I am deploying osquery and fleet integration for a...
# fleet
k
I am deploying osquery and fleet integration for a new initiative at work. At the time of establishing communication between osquery and fleet, osquery host needs the 'enrollsecret' file to register itself with Fleet server. From the security perspective, what are the repercussions if the secret file falls in wrong hands? An immediate answer I could think of - someone else can also register an unintended host with Fleet but thats just it. What else can go wrong? We are trying to estimate the damage that can happen with the file being open in the repository at the moment.
j
It may increase the attack surface for a denial of service attack, but beyond that, I haven't thought of anything else.
k
The biggest concern I would have is that someone could use that host to get a picture of the queries you're running. That could give them a leg up in knowing what activity is likely to be caught.
k
Thanks @John Speno, @Kathy Satterlee for the valuable inputs!
k
Internally, we use GitHub secrets to handle enroll secrets in our GitOps workflow :)
k
@Kathy Satterlee: Interested in learning how did you achieve that!
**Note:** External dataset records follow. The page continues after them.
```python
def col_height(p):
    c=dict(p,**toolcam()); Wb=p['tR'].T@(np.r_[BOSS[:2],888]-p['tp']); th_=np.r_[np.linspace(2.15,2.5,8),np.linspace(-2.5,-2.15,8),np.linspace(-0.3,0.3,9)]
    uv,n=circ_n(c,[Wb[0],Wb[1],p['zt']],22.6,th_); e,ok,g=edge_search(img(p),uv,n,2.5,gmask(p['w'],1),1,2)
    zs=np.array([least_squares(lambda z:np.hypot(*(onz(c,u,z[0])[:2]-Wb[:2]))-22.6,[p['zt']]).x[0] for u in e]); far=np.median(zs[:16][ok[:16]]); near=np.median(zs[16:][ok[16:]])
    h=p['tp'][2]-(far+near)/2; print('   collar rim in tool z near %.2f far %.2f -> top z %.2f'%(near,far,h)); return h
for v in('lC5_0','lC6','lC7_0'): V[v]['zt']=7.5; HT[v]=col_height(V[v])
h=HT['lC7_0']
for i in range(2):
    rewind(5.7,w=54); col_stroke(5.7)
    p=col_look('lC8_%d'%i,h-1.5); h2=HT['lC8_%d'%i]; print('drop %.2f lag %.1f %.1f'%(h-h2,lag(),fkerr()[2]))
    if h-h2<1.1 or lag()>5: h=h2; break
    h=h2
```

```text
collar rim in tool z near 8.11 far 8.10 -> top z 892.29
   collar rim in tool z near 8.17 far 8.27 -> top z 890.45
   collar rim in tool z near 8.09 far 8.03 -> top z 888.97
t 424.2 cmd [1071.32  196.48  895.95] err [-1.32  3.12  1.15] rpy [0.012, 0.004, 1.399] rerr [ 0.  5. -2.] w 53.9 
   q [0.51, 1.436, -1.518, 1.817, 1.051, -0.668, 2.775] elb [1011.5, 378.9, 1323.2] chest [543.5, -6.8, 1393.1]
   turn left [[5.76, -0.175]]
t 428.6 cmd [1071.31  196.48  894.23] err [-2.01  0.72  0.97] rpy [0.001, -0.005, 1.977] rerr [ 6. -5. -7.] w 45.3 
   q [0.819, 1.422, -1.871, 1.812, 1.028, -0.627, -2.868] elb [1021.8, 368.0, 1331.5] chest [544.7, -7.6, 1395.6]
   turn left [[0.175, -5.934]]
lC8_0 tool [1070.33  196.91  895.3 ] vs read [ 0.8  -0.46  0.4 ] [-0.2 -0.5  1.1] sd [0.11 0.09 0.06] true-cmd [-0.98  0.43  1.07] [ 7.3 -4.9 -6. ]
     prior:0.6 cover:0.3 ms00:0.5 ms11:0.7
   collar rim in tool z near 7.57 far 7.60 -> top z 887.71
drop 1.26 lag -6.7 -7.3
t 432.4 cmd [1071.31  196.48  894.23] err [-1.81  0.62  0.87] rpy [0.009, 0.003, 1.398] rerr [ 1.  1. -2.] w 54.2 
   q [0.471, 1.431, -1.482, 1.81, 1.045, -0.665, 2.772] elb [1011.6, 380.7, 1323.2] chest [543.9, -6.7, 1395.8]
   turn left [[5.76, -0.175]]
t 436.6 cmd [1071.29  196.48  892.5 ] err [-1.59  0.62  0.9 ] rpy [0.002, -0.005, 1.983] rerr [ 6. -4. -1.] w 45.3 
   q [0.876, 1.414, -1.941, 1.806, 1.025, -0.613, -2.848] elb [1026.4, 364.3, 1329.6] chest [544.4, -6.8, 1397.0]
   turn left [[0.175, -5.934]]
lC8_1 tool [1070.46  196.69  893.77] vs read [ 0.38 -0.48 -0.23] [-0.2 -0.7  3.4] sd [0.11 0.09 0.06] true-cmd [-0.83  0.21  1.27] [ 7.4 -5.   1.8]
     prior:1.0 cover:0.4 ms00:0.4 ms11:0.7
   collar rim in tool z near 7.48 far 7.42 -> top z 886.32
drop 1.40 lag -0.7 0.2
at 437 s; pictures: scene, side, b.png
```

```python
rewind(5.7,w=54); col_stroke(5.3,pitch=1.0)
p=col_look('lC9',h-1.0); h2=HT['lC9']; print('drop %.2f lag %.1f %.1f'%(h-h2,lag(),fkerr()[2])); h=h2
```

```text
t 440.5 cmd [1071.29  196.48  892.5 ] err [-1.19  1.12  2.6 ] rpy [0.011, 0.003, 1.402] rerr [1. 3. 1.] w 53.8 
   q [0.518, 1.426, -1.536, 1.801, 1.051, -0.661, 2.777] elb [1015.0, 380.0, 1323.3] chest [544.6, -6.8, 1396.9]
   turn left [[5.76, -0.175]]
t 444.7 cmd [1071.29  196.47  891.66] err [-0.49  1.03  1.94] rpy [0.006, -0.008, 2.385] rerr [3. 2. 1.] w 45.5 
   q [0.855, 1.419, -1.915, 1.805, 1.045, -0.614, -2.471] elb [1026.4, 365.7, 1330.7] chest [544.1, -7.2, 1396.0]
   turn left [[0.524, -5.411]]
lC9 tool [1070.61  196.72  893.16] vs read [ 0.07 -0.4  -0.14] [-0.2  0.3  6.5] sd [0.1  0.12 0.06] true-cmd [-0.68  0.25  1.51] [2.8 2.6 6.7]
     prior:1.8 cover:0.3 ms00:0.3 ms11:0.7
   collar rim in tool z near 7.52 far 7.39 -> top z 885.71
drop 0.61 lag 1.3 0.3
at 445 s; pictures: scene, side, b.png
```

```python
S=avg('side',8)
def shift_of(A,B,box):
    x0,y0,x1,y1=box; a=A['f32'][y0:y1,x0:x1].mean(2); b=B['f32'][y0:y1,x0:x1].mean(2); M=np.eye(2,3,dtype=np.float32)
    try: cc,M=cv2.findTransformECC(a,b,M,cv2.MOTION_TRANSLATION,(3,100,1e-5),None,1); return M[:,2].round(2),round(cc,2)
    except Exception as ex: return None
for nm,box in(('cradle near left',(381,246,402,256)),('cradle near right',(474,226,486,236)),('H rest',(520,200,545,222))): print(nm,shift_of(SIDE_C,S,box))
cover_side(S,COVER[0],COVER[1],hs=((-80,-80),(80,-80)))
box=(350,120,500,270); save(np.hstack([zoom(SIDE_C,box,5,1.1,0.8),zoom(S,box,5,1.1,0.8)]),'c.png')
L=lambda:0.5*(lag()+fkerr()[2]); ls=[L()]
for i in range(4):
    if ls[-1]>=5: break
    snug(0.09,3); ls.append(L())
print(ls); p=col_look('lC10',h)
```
Not an expert in the Github space. Is it documented somewhere for my reading?
k
We've got an example 🙂 https://github.com/fleetdm/fleet-gitops
k
Hey @John Speno, @Kathy Satterlee - revisiting your replies today specifically for DDoS angle you mentioned. Do you think just the secret file is enough for DDoS? the hacker would also need the fleet certificate right to initiate the attack - these are my thoughts. What do you guys think?
j
If you mean a client side certificate, then yes.